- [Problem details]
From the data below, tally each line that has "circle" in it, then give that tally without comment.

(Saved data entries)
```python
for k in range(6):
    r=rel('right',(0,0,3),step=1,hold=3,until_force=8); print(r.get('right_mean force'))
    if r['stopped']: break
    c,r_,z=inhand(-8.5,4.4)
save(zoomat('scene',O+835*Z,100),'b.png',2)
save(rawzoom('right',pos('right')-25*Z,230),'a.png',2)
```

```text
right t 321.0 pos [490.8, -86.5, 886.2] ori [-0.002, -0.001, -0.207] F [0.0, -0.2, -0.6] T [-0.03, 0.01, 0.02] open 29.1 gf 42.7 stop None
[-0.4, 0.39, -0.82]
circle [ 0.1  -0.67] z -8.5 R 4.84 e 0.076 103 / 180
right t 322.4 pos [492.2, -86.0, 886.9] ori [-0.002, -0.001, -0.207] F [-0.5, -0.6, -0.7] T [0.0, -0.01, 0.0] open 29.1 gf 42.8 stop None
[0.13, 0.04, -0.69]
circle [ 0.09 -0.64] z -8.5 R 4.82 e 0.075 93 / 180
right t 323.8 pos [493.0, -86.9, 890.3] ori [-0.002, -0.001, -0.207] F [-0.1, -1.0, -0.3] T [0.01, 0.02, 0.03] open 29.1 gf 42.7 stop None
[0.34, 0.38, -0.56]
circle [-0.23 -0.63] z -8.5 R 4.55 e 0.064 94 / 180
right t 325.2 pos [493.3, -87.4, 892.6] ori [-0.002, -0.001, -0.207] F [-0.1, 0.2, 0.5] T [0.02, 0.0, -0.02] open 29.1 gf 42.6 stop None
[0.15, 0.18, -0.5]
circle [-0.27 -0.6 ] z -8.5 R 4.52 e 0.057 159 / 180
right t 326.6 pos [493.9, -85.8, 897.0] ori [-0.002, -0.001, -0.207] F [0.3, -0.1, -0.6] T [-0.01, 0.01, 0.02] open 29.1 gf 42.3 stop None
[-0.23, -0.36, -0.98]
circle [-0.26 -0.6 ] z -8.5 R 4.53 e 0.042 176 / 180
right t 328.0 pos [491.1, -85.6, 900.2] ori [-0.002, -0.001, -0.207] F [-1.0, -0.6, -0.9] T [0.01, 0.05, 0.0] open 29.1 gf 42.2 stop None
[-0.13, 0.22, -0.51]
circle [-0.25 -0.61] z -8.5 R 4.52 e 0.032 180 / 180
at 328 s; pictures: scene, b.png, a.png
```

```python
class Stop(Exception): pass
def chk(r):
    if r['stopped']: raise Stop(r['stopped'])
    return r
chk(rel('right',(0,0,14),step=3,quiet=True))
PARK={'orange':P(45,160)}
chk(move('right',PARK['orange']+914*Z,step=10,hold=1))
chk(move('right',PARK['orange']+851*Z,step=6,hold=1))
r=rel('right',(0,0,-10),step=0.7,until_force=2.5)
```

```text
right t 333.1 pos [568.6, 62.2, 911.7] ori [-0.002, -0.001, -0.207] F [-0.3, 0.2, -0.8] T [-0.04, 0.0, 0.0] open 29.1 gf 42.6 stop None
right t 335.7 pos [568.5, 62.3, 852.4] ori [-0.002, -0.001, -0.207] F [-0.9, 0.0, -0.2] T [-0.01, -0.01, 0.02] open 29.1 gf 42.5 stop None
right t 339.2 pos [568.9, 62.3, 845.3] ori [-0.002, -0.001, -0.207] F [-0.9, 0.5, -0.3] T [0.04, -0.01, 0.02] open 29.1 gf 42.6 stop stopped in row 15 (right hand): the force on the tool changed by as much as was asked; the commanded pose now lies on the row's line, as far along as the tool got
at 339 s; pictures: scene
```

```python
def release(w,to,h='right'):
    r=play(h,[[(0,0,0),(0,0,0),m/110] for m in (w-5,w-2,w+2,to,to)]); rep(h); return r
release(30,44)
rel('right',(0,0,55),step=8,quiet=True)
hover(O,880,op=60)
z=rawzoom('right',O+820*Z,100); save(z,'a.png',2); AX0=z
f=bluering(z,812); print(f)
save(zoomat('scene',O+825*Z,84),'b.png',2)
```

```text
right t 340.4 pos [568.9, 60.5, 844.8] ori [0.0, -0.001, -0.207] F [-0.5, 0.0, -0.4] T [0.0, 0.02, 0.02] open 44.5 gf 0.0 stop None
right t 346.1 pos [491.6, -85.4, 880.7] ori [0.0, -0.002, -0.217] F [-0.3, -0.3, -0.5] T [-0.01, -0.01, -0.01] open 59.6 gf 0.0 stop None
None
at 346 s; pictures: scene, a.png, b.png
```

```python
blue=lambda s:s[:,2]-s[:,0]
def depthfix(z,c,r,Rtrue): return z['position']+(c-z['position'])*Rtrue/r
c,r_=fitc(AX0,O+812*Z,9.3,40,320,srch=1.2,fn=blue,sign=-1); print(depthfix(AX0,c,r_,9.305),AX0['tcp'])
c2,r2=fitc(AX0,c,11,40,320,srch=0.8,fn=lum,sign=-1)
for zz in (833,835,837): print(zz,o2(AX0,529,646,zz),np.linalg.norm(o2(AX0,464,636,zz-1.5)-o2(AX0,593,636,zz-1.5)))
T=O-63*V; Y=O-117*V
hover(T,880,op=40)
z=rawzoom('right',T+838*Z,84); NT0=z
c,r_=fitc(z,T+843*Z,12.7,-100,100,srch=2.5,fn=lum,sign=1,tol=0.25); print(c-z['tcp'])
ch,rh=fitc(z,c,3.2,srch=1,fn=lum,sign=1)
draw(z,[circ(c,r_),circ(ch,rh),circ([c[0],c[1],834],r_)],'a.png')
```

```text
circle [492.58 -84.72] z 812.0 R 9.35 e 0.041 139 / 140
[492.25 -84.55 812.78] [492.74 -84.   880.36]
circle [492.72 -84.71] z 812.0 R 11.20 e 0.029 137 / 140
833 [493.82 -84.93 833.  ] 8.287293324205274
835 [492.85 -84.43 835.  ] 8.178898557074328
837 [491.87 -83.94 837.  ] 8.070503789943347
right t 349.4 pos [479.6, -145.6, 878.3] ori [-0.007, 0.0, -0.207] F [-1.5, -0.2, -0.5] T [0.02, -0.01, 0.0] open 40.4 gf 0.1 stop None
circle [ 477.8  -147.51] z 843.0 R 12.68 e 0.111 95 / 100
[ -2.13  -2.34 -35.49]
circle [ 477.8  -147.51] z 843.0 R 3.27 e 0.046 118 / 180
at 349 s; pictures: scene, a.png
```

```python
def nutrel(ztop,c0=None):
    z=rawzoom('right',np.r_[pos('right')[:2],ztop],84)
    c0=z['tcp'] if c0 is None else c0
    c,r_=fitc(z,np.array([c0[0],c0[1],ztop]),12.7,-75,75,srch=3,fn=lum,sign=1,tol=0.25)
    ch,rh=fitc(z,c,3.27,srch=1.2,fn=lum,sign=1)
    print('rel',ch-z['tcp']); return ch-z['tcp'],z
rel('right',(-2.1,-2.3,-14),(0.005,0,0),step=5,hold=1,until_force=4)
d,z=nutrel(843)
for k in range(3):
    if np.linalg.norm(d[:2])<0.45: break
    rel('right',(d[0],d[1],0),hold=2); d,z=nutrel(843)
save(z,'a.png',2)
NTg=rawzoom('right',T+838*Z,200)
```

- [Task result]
10